Image: In African and Asia-Pacific regions, better oxygen access could prevent over half a million child deaths annually. Picture: 2017 Oxygen for Life Initiative/Nigeria
In fact, for most LMICs, the greatest long-term impact of COVID-19 will not be direct COVID-19 deaths – but the indirect impacts, with predictions of up to one million excess child deaths due to failure of basic health services.
So, maintaining key hospital services – like oxygen – is essential.
This is what has driven us to make all our protocols, user guides and practical manuals freely available in an online oxygen resources repository (now hosted by UNICEF) and joined with collaborators in Africa to share key lessons on how to rapidly improve hospital oxygen systems for COVID-19 and the long-term.
The big challenges
There are clearly bigger structural challenges that prevent an old, well-established, medical therapy being routinely available in LMIC hospitals.
Oxygen relies on equipment – but not just one piece of equipment – and the best combination of oxygen sources and delivery components depend on the context.
Private markets for oxygen have largely failed LMICs, particularly for smaller, rural hospitals (although there are some promising models being developed). Oxygen is not yet included in standard cost-effectiveness calculators like the Lives Saved Tool (we're working on it).

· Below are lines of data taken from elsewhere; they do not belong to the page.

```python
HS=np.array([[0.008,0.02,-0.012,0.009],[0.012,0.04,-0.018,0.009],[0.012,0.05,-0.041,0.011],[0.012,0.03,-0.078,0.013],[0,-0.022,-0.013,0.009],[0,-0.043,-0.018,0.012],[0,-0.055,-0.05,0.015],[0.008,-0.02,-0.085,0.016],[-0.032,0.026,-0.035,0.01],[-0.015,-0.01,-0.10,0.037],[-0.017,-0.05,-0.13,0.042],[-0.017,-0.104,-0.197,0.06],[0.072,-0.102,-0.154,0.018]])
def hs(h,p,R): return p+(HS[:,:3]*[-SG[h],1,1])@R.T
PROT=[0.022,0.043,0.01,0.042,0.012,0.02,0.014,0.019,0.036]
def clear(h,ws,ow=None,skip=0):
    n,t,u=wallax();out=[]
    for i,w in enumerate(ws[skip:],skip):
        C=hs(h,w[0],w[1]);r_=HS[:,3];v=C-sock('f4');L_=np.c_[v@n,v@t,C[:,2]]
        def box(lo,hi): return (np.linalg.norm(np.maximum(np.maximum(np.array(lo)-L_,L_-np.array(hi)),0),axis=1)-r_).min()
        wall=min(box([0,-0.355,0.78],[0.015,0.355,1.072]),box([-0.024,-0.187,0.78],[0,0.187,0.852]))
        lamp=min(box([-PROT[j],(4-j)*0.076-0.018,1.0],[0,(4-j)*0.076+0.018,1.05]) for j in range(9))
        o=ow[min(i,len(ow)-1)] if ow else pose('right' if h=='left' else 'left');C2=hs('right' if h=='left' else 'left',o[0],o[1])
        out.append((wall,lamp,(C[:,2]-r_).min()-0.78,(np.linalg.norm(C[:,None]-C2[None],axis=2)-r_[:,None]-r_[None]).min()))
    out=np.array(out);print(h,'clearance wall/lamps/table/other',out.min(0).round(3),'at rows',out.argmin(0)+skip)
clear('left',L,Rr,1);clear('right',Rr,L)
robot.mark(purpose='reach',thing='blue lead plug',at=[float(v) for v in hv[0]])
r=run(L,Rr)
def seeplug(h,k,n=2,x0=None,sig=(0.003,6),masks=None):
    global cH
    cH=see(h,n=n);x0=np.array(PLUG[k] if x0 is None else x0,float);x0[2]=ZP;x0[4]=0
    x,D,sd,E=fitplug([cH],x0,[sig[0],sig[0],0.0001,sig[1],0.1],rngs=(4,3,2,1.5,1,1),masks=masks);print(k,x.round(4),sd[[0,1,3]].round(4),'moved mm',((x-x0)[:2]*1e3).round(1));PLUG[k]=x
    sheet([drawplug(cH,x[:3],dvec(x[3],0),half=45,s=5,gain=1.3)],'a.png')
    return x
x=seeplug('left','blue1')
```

Image: Maintaining key hospital services – like oxygen – is essential. Picture: 2017 Oxygen for Life Initiative/Nigeria
However, there is increasing evidence for oxygen's cost-effectiveness and growing awareness of what's needed to take oxygen system improvement to scale.
Our team, and our international partners, have applied (and occasionally been supported) through grants from organisations like the Bill and Melinda Gates Foundation, Unitaid, and USAID to improve oxygen access.
But now we are looking to compete to take oxygen to scale.
The US-based MacArthur Foundation's 100&Change competition provides $US100 million to a single proposal that promises to make measurable and lasting change to a significant global problem.
We think oxygen access is that global problem.
Together with our US-based partner, Clinton Health Access Initiative (CHAI), we are now through to the final six. Our focus is on five countries – India, Nigeria, Ethiopia, Kenya and Uganda – which together account for an estimated one-third of global cases where lack of oxygen is a major contributor to death.
If we succeed (and we are up against some excellent proposals), the resulting improved oxygen systems will help save lives not only in this pandemic, but many more into the future.